Logotipo O Norte
Sexta-Feira,20 de Setembro

Zina, o pão preto que nos serena

Jornal O Norte
11/11/2009 às 08:39.
Atualizado em 15/11/2021 às 07:16

Yago Cavalcante


 


Consolidou-se um costume. Sempre quando chego em casa, por volta do meio-dia, minhas células digestivas e nervosas se desentendem. Enquanto aquelas me convidam a ir à cozinha e a degustar mais um apetitoso almoço preparado pelas habilidosas mãos de D. Marli; estas, por sua vez, imploram para que eu permaneça frente ao computador, atualizando-me sobre os infinitos acontecimentos mundo afora, referentes ao curto período da manhã. Sem cerimônia, obedeço aos meus efusivos neurônios. Estar quite com a realidade é sempre muito proveitoso; propicia-me a continuar redigindo artigos, livra-me de induções pragmáticas, sobretudo, as de caráter político e instiga-me o senso crítico, impedindo que eu cultive ídolos errados, como boa parte dos brasileiros.

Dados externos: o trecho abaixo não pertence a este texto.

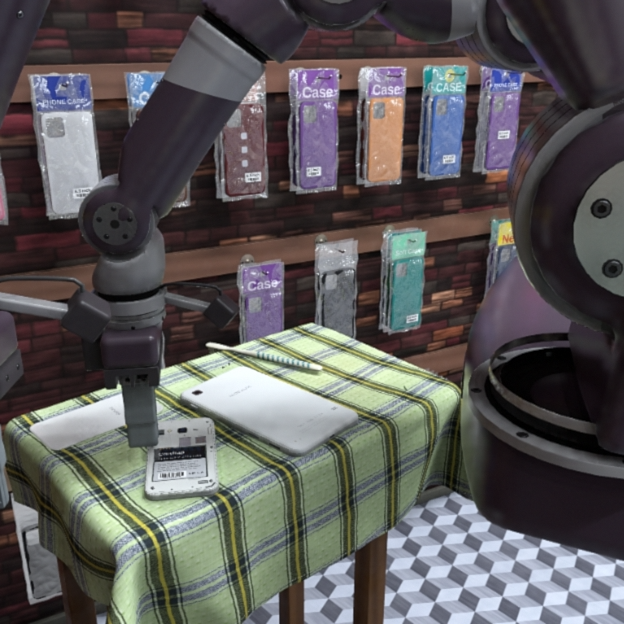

Isso mesmo! Cultivar ídolos desmerecedores de qualquer reverência ou veneração tem se tornado nossa peculiaridade. No início da semana passada, enquanto me dedicava aos anseios de minhas células nervosas, deparei-me com a notícia de que a mais nova vedete da Rede TV!, o Zina, havia sido detida pela polícia por portar uma cápsula com cocaína na zona norte paulistana. Zina angariou milhares de fãs com seu modo moribundo de conversar, que aparenta retardamento mental, e pela autoria dos enfadonhos bordões “Ronaldo” e “Ronaldo brilha muito no Corinthians”. Ele nos remete à política assistencialista do Pão e Circo, empreendida pelos governantes romanos a fim de hipnotizar a população antiga e evitar possíveis revoltas plebeias. Hoje, essa política foi terceirizada, é de responsabilidade da iniciativa privada, das emissoras televisivas. Ao passo em que representamos a massa popular, faminta e desprovida sensos crítico e cultural, Zina retrata o pão preto e o espetáculo podre que nos serenam.

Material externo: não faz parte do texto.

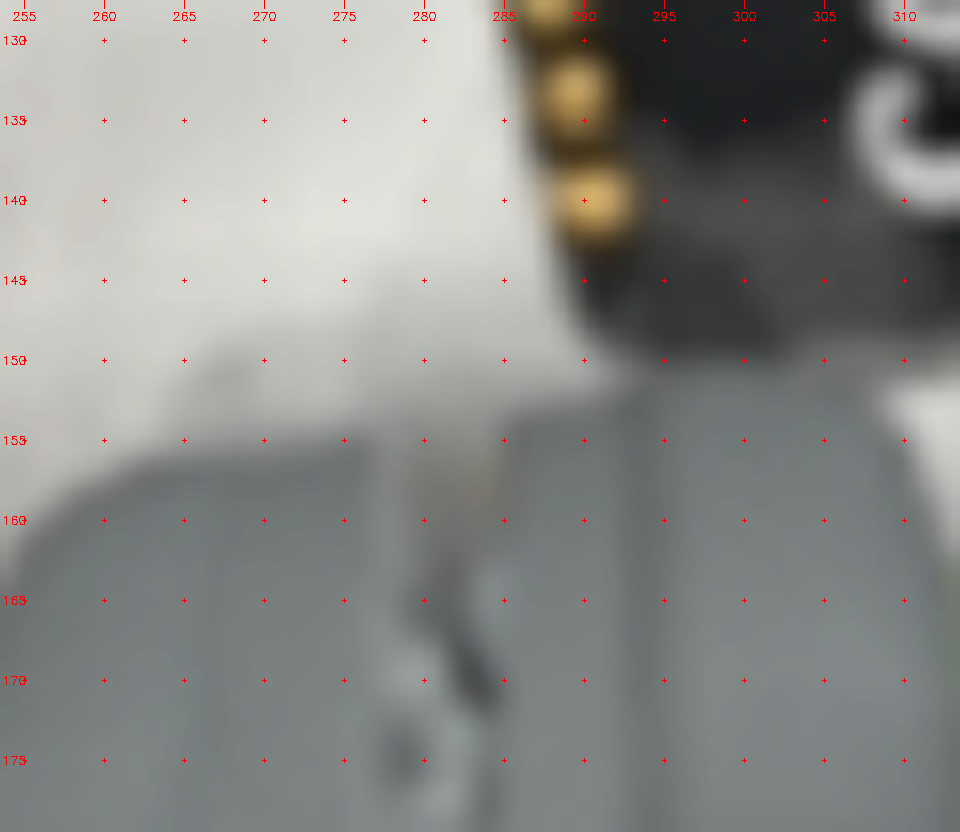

Enfim, após ler a reportagem, confesso que, a priori, senti-me confortado. Ficaria um bom tempo sem ouvir aquelas expressões molestas. O alívio foi fugaz. No dia seguinte, para minha surpresa, o programa de TV publicou em nota que certamente não demitiria a vedete. Afinal, mais importante que não banalizar o uso de drogas para a classe adolescente telespectadora é manter os sucessivos picos de audiência dominicais em decorrência de Marcos Herédia, o Zina. Dependentes químicos não carecem de exposição pública, de sensacionalismo. Precisam de acompanhamento médico.

A fim de dissimular tal contra-senso, o programa, no último domingo, propôs-se a organizar uma espécie de palestra anti-drogas na comunidade em que o ímã de audiência reside. Como ainda não tenho filhos, deixei a TV ligada no canal, não por interesse didático, mas humorístico. Pura prolixidade.

Mas o mais surpreendente é termos conseguido chegar ao ponto em que um indivíduo que, por se pronunciar comicamente, cativa massas de fãs; por outro lado, um artista, de fato, engajado em causas culturais e sociais nem sempre recebe o merecido valor, de modo que o resultados de seu trabalho fiquem estancado em prateleiras empoeiradas.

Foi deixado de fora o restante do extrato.